Manus、OpenAI、GoogleのDeep Research比較:研究者視点でのファーストインプレッション
医師が研究目的で利用する際のインプレッション。総合評価はManus>OpenAI>Googleですが、コストを含めると一長一短ですね、しかし他のAIサーチ系サービスがかなりキビシイ。

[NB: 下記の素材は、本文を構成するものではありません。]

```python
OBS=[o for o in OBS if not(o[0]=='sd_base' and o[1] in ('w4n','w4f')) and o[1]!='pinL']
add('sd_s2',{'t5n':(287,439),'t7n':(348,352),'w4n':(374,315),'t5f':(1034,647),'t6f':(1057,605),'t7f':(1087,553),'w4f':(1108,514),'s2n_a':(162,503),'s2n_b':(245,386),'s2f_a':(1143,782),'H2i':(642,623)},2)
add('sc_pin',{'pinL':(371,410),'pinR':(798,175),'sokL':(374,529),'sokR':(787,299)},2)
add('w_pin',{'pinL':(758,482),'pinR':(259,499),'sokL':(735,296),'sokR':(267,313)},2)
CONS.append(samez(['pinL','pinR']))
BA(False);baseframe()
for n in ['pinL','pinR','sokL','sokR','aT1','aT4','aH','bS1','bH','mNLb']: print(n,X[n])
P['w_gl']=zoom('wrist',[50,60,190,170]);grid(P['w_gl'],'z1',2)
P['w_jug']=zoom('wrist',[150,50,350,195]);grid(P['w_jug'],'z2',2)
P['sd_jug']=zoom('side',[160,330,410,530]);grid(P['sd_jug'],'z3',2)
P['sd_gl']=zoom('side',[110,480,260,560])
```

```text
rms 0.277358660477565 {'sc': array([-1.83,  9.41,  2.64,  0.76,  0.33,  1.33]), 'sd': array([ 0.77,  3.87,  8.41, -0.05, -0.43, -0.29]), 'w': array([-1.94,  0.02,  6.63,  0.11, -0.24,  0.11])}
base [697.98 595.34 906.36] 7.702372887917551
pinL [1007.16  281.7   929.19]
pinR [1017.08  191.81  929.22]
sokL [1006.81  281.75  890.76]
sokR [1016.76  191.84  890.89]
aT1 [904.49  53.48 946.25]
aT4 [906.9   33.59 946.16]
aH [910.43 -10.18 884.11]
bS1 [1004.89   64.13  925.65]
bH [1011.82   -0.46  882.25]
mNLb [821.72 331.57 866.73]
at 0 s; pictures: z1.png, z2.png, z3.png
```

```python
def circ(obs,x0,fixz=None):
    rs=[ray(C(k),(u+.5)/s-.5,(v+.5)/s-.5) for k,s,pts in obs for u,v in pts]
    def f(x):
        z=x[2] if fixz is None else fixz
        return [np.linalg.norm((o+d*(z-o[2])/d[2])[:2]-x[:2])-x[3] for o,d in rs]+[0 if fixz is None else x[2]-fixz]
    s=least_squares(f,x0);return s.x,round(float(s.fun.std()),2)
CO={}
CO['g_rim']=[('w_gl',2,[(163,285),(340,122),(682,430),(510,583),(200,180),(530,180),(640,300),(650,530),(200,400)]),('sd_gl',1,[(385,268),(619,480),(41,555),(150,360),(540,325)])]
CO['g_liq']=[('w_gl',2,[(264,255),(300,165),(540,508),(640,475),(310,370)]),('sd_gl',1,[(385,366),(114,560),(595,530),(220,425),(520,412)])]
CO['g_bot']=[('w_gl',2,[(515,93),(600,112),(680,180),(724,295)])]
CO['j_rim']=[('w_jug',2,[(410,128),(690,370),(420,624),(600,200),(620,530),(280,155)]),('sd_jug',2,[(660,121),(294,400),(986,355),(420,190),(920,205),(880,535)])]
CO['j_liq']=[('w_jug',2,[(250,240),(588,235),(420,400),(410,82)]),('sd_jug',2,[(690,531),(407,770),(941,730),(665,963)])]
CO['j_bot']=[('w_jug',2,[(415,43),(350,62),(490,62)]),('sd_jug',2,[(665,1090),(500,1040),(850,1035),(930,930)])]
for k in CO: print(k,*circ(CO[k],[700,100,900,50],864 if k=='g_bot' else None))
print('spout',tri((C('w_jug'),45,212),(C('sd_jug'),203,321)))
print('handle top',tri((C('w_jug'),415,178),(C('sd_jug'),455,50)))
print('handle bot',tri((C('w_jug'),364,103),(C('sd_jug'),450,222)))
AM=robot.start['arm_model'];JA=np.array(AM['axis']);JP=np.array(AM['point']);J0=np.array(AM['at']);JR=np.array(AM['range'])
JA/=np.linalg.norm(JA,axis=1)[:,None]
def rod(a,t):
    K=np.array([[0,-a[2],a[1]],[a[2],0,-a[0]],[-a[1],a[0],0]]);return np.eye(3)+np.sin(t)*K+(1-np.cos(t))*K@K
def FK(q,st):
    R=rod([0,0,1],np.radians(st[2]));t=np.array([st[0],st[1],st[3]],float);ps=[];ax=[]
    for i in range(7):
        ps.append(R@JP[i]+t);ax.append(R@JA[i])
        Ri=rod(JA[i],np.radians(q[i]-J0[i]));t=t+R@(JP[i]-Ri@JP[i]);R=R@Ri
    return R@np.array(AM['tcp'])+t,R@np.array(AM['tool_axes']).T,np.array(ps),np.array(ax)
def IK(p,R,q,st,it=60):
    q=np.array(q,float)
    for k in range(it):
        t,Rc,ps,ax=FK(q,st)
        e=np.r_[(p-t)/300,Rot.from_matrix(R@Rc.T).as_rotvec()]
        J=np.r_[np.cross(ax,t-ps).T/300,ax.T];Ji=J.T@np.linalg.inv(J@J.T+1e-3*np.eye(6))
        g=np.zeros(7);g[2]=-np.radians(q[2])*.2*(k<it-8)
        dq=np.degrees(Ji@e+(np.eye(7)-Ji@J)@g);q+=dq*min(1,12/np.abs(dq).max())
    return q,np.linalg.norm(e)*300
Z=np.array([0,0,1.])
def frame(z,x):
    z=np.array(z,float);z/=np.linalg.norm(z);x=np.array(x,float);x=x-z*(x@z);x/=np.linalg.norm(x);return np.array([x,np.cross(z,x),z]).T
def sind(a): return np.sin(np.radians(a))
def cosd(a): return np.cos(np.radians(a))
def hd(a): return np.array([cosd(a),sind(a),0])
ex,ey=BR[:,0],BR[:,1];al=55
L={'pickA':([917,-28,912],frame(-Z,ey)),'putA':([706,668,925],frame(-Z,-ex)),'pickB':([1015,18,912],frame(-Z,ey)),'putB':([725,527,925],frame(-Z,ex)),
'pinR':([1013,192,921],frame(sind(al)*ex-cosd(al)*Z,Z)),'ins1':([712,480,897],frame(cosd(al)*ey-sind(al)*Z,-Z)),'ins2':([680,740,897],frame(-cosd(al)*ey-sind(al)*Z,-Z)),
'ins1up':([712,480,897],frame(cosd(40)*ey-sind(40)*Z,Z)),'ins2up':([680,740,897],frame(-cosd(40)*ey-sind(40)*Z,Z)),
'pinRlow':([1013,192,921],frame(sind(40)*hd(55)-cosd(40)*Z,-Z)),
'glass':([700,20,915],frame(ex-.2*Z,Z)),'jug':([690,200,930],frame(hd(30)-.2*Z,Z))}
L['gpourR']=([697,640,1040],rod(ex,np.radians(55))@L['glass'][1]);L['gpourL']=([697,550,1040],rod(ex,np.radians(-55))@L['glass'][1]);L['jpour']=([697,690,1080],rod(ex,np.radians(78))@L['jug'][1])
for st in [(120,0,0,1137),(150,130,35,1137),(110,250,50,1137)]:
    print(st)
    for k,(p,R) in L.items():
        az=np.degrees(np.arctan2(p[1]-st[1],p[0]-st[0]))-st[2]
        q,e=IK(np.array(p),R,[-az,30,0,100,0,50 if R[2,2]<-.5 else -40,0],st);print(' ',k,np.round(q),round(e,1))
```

LLM Confabulation (Hallucination) Leaderboard for RAG
RAGにおいて、意図的に誤解を招くような質問をした際のハルシネーションを比較した内容。ハルシネーションの確率と、無回答の確率を双方評価しています。例えば、Claude3.7 Soonet Thinkingは、圧倒的にハルシネーション率が低いですが、難しい質問(正答は可能)への無回答率が比較的高く、「ハルシネーションを可能な限り起こさないように、確信度が高い場合のみ回答する」というような味付けがされているように見受けられます。
「UIも自動化も後回し」: AIエージェント開発の実践的アプローチ
「AIエージェント開発は技術不確実性が高いので何ができて何ができないかの検証のみを高速に行う」という考え方はめちゃくちゃ同意です。私も簡易なPoCはスプシとGASからAPI叩いて回すことがほとんどです。
全ビジネスマンが使えるClaude3.7 sonnet と draw.ioで始める図の作成。
Claude3.7 SonnetはHTMLでスライド出力させる手法をよく使っていますが、確かに編集が困難なところが課題でした。これなら可視化力を生かしたまま編集可能になりますね。
AIによる自動化と経済影響を評価するモデル「GATE」
AI研究機関であるEpoch AIから、経済予測モデルGATEが発表されました。投資とスケーリングが継続する前提での予測のようです。驚くべきことに、「弱気の予想」でも、2034年に人類は約500億人分の有効労働力を獲得するとのこと。つまり、日本人が慣れている人月・人年の概念で言えば、10年後には450億人年ぶんのAI労働力が人類に追加されるということです。
ほぼ100%の診断性能を持つ新しい医療AI
子宮内膜がんの病理診断画像を99.26%の精度でがんと診断可能とのこと。大腸がん、乳がん、口腔がんも97%以上の精度を出している模様。
WEB開発系話題
ログラスにおけるSREの現状と未来
昔はインフラエンジニアとか色々名前が付いていましたが、目的ベース(システム、サービス、製品全体の信頼性支援)になったのは、役割分担的にもキャリア的にも分かりやすいと思っています。
その他一般テック話題
Windows 10/11に「Noto」フォントが標準搭載へ ~日中韓のWebブラウジングが改善
これでストレスともおさらば!
GitHub Actions を静的検査するツールの紹介 (actionlint/ghalint/zizmor)
寡聞にして存じませんでした。考慮点が多い……。
時間対価値の高いコードレビュー
心理的安全性を担保しつつ、品質を上げるために留意する事項。概ね同意ですが、環境によってバランスは変わりそう。